Further, what are the consequences of having many people carrying guns in this state, especially when we're a bit more hypervigilant? The people who own guns now are probably more likely to really follow proper gun safety techniques than someone who went through the bare minimum processes to get one out of fear. That means the casualty numbers would jump even higher, and at probably at a higher rate, if more people armed themselves just because of accidents.

So when we start arguing that arming ourselves will help reduce violent attacks, let's also remember that the cost of their guns for the chance at saving lives is tens of thousands of lives of collateral damage and a culture of fear.

Are guns worth it?

Monday, December 14, 2015

Light in the Darkness

Today marks a celebration of St. John of the Cross, author of The Dark Night of the Soul.

The last week and a half has been filled with darkness. In fact, it's fair to say the December 2 San Bernardino shooting has consumed my life since it happened.

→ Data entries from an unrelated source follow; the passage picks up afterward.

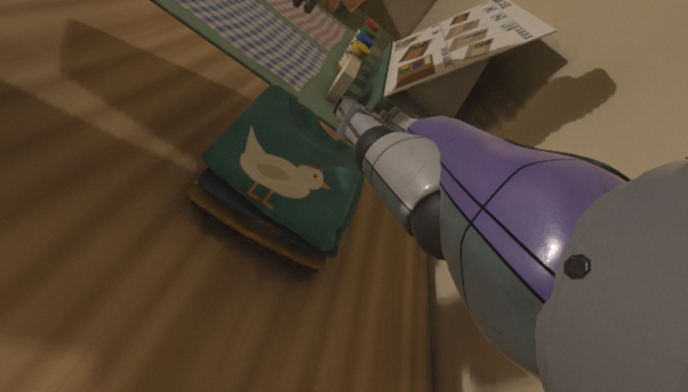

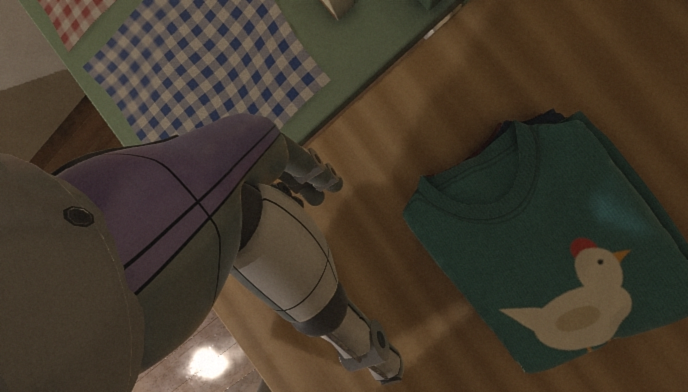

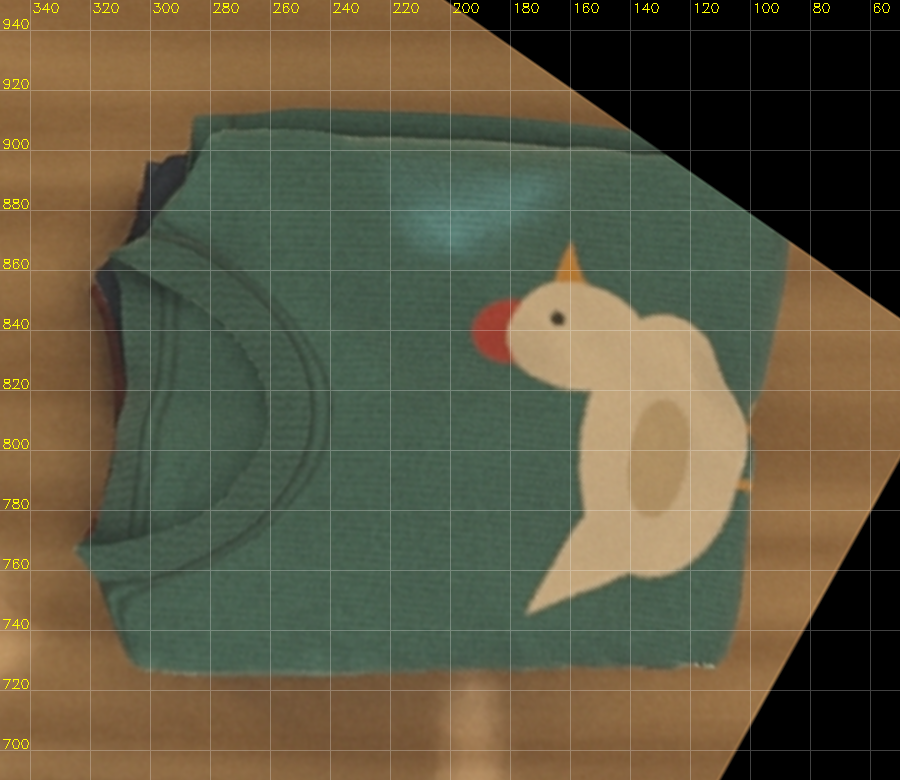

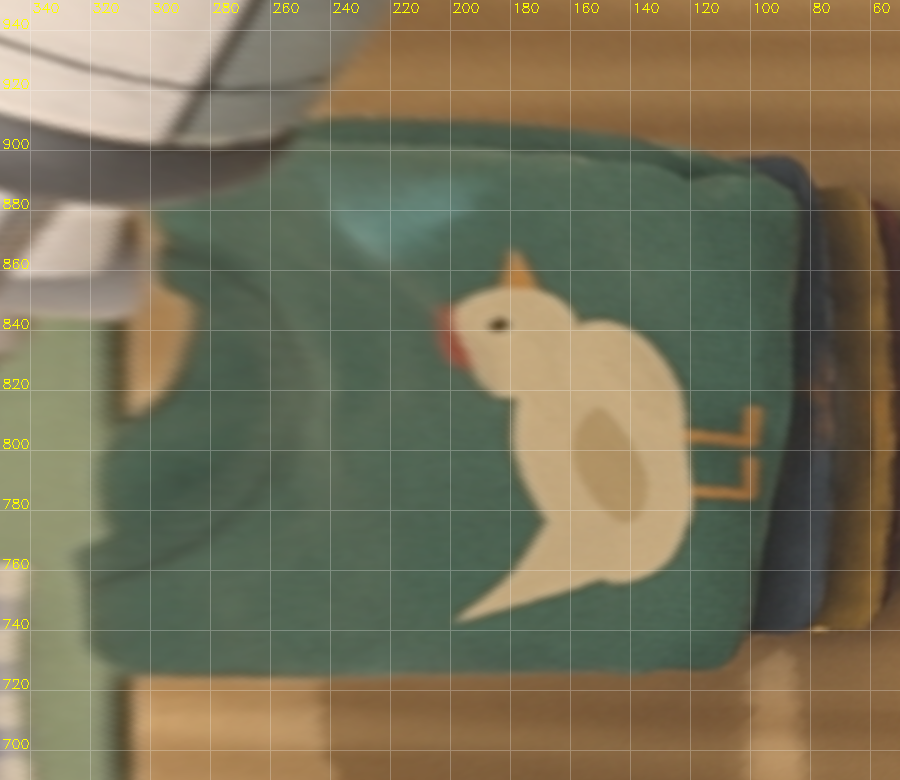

Many of you know that my office is a half mile from the site of the shooting. Both the Inland Regional Center and Public Health are close partners. I know many Public Health employees and have referred many families to the IRC. Our building was on lockdown, and there were thoughts during the lockdown that county facilities and behavioral health sites were being targeted. The shooters' home is a few blocks from our church. Several people I work closely with lost family and friends. My department is on the front lines of crisis response, and I'm currently managing a large team working with survivors.

While the news overall has been dying down, our work has not slowed. Recovery and healing for our community will continue for weeks, months, years. And in the midst of it, the remaining press has engaged in some disgusting behavior, lying to intrude into people's personal pain and coping.

And yet the light shines.

While there have been responses of fear turned to hate, there have been far more responses of fear turned to love.

People of all walks of life have banded together to build each other up.

Dozens, if not hundreds, of county staff have volunteered to step up and do extra work to help, including 24/7 support, like those amazing people on my team.

Supportive texts, calls, Facebook posts, etc. keep us moving forward and feeling supported.

And don't forget the prayers.

Then there's parts of regular, daily life that shows me God is present and caring for me.

Our healthcare provider gave us a beautiful specialty blanket with our newborn's name embroidered on it. What healthcare provider does that?!

Our primary car (the only one that will fit the carseats) had a leak, so I took it into our shop. It was a problem that we fixed two years ago, but was now out of warranty and was going to cost around $3500 (can't afford this and was close to the cost of the car). A half hour later, the manager called me and said he pulled some strings and got it covered under warranty. No cost. And because I dropped the car off and rode my bike to work, but it was now dark and raining, the manager sent one of his employees to pick me up. I never even considered not riding to the shop. He thought of it and offered.

My toddler is obsessed with trains. We got to have some "normal" time and built a train together at a Lowe's kids clinic. He hasn't stopped talking about how we hammered together and made "our train." He's carrying it everywhere. And then last night, he said, "You're a great friend. You're a great dad."

Yes, God is present here. There is light in the darkness, and it's even more meaningful because of the darkness and will eventually overpower the darkness completely.